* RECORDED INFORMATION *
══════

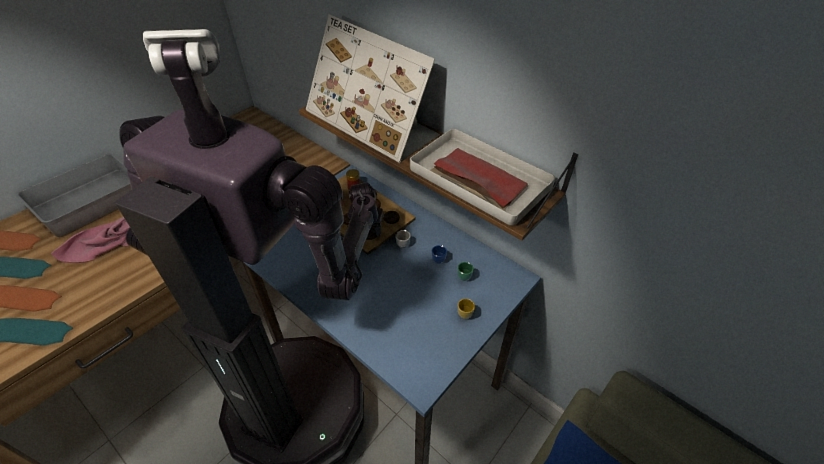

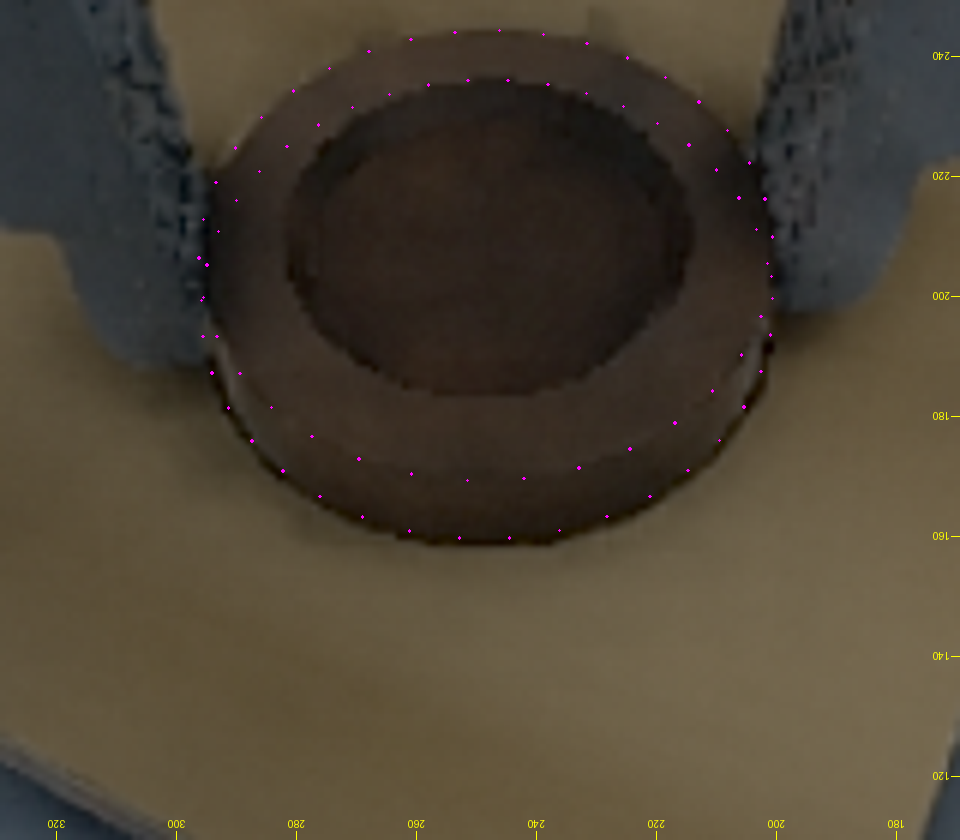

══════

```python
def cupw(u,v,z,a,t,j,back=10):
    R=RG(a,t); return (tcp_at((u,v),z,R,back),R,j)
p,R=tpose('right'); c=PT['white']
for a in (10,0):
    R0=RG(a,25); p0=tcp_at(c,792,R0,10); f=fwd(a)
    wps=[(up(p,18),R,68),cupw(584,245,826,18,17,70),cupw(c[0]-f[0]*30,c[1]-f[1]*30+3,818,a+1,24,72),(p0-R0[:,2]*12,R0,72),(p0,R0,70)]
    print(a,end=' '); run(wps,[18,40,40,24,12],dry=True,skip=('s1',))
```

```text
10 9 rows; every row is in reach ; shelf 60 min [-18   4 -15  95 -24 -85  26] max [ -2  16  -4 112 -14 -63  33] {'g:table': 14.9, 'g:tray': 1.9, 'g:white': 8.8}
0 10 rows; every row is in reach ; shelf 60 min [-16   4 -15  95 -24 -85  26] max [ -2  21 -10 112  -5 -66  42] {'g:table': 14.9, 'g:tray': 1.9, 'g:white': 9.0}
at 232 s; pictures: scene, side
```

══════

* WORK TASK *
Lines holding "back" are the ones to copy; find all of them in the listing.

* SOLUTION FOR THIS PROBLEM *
def cupw(u,v,z,a,t,j,back=10):
    R=RG(a,t); return (tcp_at((u,v),z,R,back),R,j)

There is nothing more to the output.